The definition of a high net worth individual in Australia has shifted

By Nina Hendy
Wed, Nov 1, 2023 10:32amGrey Clock 4 min

The pathway to growing wealth in Australia is changing, with new research revealing that the amount of money you need behind you to be in the top one percent of wealthiest people in Australia has doubled over the past two years.

While many households across the country are battling the rising cost of living pressures, it has been revealed that 2.2 million Australians have amassed at least $8 million in money and assets, up from $4 million in 2021. This status places them in the list of the nation’s High Net Wealth Individuals.

The data, revealed in this year’s Knight Frank’s Wealth Report, gives anyone interested in wealth fascinating insights into just how much money it takes to reach the one percent threshold across the world. The report reveals that Australia now ranks as third for the money required to be in the top one percent, up from seventh in 2021,

sitting behind Monaco in top place and then Switzerland.

In Monaco, it takes $18.1 million to be considered rich, but bear in mind that the nation has long been considered a tax haven, with residents avoiding income and capital gains taxes.

Finance experts are adamant that the fundamentals that help you get rich haven’t changed — the wealthy purchase property, pay down their debt, stick to a budget and utilise the tax offsets that exist within the nation’s superannuation system to build their wealth.

Sounds simple enough, but amid a cost of living crisis, it’s not quite so straightforward.

The power of money

Rachael Evans entered the realm of HNWIs a few years ago, admitting that she takes a structured approach to building and managing her wealth.

Money isn’t just a functional, tangible thing.

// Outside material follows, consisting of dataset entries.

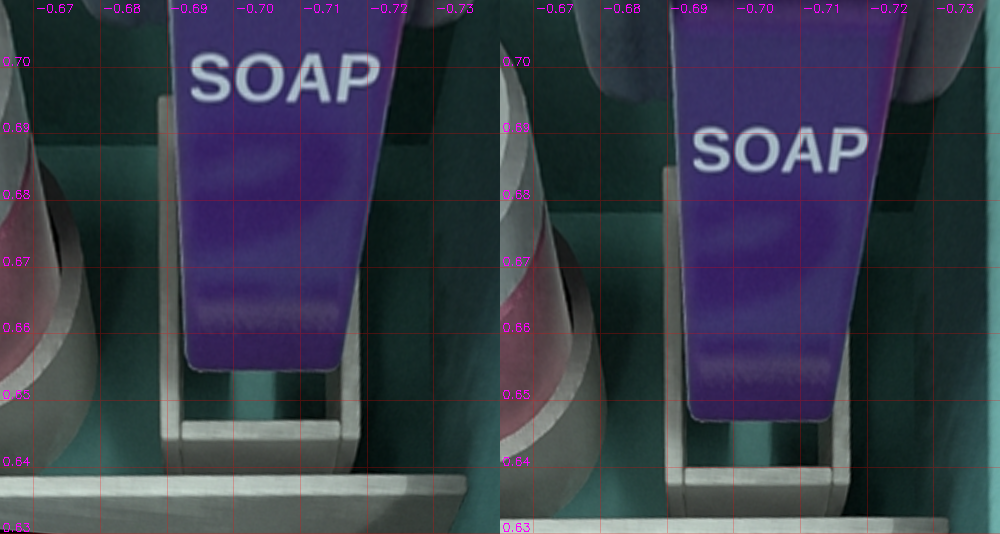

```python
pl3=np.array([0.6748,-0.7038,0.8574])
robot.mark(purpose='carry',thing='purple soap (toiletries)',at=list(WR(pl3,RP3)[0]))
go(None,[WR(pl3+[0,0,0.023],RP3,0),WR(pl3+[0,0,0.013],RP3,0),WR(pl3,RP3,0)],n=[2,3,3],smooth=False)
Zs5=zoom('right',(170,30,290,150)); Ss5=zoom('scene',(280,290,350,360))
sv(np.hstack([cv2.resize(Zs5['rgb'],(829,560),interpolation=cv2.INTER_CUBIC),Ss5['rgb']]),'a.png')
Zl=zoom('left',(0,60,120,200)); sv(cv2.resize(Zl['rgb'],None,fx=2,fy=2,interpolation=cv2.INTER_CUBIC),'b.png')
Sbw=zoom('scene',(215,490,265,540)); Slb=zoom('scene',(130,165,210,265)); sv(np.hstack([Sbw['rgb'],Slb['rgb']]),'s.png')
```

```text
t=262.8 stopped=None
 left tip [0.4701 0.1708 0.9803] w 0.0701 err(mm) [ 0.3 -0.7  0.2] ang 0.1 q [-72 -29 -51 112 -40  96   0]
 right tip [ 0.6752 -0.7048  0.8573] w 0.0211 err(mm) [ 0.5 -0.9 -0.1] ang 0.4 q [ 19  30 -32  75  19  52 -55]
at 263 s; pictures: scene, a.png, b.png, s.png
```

There’s energy associated with it, she says.

“The first thing that you have to get your head around is that money wants structure, so if you don’t have rules that govern your money, it will not stay with you, no matter how much you earn,” she says.

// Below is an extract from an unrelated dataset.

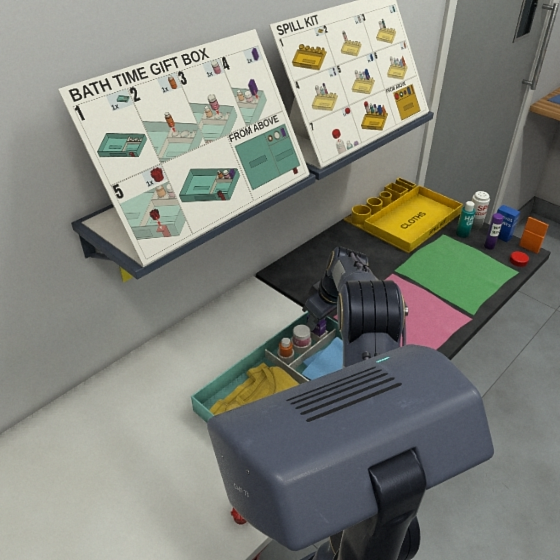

The CEO of four-day work week consultancy, 4 Days 4 All, and business coach always pays herself first as the owner of her business, and then allocates what’s left over back to the business.

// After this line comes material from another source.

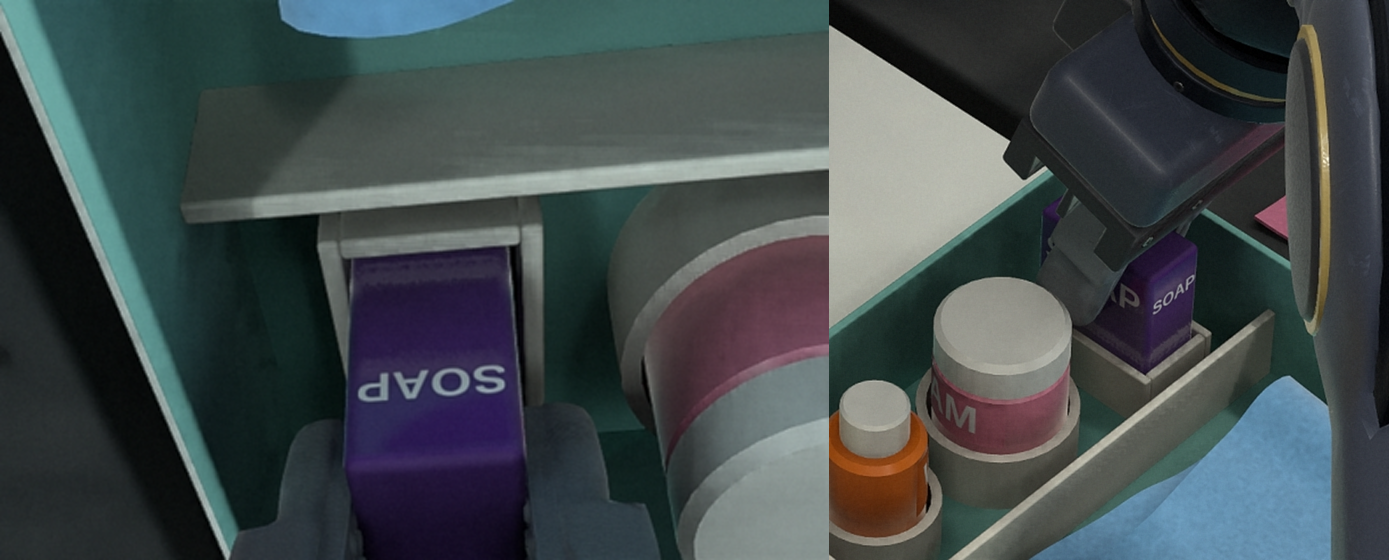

“Most business owners do it the other way around, which leaves owners with a very small portion left over, if anything,” Evans says.

Evans and her husband aim to be debt free by the time they reach 55 years of age, and have reverse engineered their finances based on that to allocate what’s needed to pay off her investment properties.

She has a team of experts

< to help her achieve that goal. “What’s changed over the past five years is the value that I place on the people we hire to advise us, such

as our property adviser, financial adviser and our accountant. There’s far too many financial advisers out there advising others on how to handle their money based on theory because they don’t actually have any skin in the game.”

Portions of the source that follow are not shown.